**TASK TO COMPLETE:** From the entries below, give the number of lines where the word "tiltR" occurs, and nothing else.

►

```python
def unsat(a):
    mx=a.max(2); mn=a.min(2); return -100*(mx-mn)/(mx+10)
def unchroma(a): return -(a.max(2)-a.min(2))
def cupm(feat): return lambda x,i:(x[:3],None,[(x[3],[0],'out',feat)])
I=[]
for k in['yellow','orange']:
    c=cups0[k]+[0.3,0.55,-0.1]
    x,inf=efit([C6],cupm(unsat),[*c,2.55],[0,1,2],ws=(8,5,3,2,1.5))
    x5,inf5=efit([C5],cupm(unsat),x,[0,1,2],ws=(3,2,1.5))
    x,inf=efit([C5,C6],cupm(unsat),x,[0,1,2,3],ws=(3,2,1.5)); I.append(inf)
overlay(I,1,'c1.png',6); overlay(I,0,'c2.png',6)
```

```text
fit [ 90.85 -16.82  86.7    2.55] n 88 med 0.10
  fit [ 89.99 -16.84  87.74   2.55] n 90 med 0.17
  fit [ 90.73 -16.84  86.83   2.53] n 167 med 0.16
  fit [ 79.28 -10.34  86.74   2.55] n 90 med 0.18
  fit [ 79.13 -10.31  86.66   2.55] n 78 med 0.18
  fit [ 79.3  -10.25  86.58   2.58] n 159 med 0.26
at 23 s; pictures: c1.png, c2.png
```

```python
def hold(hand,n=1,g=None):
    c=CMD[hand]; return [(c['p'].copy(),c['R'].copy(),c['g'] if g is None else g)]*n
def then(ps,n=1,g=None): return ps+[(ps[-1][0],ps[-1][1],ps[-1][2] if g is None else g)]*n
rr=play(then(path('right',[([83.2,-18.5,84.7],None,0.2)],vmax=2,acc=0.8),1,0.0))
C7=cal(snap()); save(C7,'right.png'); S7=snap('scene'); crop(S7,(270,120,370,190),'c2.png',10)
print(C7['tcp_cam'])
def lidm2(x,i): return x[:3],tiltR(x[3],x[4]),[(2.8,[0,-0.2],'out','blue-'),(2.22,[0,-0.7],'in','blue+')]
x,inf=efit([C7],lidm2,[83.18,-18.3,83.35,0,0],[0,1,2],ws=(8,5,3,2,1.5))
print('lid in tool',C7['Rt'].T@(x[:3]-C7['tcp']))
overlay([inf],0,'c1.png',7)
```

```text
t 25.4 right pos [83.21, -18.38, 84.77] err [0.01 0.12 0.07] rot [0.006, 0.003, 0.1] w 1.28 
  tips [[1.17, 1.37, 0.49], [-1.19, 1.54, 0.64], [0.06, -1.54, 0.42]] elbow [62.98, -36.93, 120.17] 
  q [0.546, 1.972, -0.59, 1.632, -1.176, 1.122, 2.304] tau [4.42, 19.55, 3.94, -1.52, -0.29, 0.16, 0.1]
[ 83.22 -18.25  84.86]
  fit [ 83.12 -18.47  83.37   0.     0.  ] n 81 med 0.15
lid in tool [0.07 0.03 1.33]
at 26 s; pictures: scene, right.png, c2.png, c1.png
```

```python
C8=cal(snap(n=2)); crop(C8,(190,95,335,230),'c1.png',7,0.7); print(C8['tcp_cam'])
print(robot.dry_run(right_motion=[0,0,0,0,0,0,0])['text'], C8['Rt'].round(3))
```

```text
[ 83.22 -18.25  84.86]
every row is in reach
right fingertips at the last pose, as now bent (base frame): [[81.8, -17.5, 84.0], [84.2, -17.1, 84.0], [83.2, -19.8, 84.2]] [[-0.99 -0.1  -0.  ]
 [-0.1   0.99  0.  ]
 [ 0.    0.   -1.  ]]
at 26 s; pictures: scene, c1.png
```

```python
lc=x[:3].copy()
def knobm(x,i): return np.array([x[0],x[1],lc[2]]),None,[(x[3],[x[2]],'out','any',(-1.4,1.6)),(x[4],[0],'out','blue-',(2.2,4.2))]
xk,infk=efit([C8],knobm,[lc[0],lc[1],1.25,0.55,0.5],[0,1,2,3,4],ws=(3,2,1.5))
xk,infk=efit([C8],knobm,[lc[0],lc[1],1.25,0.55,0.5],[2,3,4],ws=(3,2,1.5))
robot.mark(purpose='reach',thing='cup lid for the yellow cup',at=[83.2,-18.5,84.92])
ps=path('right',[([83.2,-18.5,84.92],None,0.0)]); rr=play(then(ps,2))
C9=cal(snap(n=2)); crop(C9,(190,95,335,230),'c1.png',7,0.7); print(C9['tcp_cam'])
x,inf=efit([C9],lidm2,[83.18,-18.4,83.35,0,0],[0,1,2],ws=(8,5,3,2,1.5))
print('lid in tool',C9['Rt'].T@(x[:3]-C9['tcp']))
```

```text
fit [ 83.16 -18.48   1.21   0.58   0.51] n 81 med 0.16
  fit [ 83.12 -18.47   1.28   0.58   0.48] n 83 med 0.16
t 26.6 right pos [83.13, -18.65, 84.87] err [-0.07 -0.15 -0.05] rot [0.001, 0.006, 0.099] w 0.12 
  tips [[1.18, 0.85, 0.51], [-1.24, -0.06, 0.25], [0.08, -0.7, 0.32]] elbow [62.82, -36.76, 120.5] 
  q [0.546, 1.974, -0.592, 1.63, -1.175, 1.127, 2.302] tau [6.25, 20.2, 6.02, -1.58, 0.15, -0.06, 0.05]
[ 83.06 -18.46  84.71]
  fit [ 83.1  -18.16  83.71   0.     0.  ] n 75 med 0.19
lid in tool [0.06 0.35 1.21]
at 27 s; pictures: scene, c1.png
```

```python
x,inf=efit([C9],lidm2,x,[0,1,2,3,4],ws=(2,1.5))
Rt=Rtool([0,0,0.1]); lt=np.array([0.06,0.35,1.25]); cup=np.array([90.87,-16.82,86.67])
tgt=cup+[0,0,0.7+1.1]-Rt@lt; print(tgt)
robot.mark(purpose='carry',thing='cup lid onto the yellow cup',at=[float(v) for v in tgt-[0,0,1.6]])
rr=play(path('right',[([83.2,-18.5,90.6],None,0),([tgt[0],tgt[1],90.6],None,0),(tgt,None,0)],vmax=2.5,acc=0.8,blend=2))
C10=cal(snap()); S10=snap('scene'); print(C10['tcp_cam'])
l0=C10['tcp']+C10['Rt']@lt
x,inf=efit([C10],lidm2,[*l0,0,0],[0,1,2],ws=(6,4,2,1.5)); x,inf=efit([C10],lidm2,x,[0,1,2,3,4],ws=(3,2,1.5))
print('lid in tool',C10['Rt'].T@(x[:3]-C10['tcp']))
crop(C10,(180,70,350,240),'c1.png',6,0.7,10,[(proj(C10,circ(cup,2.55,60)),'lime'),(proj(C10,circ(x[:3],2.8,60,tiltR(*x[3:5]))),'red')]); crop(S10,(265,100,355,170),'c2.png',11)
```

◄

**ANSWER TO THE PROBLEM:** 2